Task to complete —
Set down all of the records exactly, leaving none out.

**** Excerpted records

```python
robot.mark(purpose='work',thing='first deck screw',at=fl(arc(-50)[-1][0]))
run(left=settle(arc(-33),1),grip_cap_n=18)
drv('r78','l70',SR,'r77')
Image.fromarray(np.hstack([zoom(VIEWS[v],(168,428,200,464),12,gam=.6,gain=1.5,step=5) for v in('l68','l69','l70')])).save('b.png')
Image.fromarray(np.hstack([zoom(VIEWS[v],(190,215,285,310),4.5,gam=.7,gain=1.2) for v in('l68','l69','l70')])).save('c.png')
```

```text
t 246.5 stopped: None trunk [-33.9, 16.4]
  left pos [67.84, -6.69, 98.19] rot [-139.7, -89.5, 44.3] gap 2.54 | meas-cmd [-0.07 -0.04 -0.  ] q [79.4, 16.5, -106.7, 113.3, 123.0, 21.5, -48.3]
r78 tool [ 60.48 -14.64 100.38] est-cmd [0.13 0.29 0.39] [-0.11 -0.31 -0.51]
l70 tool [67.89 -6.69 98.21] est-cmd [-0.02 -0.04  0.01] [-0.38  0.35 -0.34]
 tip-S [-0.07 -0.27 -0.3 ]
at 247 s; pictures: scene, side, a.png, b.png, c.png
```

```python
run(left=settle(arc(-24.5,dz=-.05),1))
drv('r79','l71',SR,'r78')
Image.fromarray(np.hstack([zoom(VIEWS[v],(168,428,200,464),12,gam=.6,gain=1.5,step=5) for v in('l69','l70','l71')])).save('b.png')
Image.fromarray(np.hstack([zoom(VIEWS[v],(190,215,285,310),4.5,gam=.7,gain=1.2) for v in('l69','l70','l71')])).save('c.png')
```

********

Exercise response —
```python
robot.mark(purpose='work',thing='first deck screw',at=fl(arc(-50)[-1][0]))
run(left=settle(arc(-33),1),grip_cap_n=18)
drv('r78','l70',SR,'r77')
Image.fromarray(np.hstack([zoom(VIEWS[v],(168,428,200,464),12,gam=.6,gain=1.5,step=5) for v in('l68','l69','l70')])).save('b.png')
Image.fromarray(np.hstack([zoom(VIEWS[v],(190,215,285,310),4.5,gam=.7,gain=1.2) for v in('l68','l69','l70')])).save('c.png')
```

```text
t 246.5 stopped: None trunk [-33.9, 16.4]
  left pos [67.84, -6.69, 98.19] rot [-139.7, -89.5, 44.3] gap 2.54 | meas-cmd [-0.07 -0.04 -0.  ] q [79.4, 16.5, -106.7, 113.3, 123.0, 21.5, -48.3]
r78 tool [ 60.48 -14.64 100.38] est-cmd [0.13 0.29 0.39] [-0.11 -0.31 -0.51]
l70 tool [67.89 -6.69 98.21] est-cmd [-0.02 -0.04  0.01] [-0.38  0.35 -0.34]
 tip-S [-0.07 -0.27 -0.3 ]
at 247 s; pictures: scene, side, a.png, b.png, c.png
```

```python
run(left=settle(arc(-24.5,dz=-.05),1))
drv('r79','l71',SR,'r78')
Image.fromarray(np.hstack([zoom(VIEWS[v],(168,428,200,464),12,gam=.6,gain=1.5,step=5) for v in('l69','l70','l71')])).save('b.png')
Image.fromarray(np.hstack([zoom(VIEWS[v],(190,215,285,310),4.5,gam=.7,gain=1.2) for v in('l69','l70','l71')])).save('c.png')
```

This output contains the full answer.